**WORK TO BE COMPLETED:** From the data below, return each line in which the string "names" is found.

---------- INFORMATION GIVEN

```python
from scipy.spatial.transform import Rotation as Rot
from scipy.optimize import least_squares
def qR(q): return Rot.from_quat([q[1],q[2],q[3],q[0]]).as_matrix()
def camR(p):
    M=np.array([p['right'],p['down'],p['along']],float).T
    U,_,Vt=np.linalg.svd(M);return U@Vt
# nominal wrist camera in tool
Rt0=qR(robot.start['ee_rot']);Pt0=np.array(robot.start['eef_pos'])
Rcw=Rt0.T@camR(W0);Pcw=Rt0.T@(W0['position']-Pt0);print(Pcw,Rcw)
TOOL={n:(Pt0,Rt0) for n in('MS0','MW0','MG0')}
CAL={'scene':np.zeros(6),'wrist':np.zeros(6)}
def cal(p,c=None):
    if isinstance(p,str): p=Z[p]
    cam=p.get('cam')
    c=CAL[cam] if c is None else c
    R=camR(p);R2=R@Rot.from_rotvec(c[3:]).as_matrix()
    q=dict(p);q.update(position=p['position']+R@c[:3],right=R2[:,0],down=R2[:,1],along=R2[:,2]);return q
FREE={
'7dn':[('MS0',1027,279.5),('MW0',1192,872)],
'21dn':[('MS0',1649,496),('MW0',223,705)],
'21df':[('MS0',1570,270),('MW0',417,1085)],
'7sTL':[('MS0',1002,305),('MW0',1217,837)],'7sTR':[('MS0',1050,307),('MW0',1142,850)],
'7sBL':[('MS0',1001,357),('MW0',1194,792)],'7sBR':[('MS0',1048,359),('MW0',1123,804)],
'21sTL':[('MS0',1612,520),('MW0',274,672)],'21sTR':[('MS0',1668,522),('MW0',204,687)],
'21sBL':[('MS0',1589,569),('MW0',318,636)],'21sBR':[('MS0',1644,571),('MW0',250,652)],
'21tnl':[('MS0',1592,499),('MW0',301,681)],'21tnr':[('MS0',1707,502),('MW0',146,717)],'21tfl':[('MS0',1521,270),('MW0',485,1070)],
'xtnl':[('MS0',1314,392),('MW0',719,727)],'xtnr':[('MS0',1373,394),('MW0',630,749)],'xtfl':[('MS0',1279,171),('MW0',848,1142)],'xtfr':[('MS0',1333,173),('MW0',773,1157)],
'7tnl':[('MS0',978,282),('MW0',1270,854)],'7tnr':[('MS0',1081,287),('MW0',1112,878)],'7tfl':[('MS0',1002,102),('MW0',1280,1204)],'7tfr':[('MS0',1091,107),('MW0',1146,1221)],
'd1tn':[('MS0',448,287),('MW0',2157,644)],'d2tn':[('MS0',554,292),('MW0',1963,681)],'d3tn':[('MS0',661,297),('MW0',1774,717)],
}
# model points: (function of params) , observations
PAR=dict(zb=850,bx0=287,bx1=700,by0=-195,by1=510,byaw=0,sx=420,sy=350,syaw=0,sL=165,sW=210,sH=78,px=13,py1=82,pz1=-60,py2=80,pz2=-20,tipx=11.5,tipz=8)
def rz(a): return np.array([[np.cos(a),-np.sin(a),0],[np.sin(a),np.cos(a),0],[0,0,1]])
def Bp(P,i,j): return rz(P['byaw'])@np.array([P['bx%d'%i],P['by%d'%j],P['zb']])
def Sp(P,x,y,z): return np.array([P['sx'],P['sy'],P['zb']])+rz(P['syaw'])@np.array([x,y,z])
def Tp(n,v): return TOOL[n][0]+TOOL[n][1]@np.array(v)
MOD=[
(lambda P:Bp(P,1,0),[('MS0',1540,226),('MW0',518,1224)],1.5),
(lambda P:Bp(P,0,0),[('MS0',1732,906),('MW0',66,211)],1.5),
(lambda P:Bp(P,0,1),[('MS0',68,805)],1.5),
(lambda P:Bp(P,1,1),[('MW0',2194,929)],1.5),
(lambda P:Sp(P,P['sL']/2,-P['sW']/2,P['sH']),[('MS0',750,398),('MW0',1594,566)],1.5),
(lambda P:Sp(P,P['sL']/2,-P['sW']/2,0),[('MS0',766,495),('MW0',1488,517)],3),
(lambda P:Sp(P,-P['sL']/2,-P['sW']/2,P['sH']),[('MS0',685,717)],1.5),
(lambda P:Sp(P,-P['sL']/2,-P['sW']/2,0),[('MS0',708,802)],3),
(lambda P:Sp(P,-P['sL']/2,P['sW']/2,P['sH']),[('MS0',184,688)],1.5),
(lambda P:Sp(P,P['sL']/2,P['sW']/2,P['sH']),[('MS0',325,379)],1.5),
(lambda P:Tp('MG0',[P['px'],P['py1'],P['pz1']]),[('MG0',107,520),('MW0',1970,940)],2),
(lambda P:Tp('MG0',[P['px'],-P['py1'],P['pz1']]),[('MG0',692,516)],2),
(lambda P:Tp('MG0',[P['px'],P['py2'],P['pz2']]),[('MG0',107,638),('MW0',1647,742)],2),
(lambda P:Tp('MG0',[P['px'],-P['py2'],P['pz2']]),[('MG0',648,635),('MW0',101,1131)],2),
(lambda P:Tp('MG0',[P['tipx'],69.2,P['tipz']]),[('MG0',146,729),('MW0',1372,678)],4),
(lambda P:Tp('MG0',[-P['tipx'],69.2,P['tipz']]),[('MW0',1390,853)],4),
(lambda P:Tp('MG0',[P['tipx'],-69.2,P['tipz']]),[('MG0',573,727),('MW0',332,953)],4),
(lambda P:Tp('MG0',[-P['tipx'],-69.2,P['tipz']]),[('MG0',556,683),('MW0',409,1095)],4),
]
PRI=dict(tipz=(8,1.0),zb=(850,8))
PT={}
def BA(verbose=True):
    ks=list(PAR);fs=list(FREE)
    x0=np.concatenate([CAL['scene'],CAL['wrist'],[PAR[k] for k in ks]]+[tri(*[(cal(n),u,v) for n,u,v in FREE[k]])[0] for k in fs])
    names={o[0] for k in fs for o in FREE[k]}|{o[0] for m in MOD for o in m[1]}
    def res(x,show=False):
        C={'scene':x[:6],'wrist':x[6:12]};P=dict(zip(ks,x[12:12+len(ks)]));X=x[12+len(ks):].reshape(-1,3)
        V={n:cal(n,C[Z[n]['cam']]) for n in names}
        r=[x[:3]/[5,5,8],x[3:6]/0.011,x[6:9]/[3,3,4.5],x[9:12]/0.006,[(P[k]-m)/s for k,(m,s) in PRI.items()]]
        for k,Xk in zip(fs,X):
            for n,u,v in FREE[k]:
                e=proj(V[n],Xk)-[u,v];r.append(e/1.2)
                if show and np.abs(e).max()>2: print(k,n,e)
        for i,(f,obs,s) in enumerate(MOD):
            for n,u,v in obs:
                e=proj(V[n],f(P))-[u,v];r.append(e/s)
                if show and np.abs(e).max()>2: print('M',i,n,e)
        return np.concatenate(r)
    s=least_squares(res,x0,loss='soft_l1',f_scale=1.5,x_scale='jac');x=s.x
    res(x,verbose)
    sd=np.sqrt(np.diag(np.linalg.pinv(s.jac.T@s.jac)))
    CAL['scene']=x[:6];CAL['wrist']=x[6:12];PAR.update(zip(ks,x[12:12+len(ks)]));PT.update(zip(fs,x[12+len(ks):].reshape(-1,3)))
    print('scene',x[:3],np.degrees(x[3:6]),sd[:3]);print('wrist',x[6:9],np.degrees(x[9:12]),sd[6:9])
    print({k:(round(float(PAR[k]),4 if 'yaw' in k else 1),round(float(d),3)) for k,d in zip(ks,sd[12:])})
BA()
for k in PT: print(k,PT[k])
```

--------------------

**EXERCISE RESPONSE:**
    names={o[0] for k in fs for o in FREE[k]}|{o[0] for m in MOD for o in m[1]}
        V={n:cal(n,C[Z[n]['cam']]) for n in names}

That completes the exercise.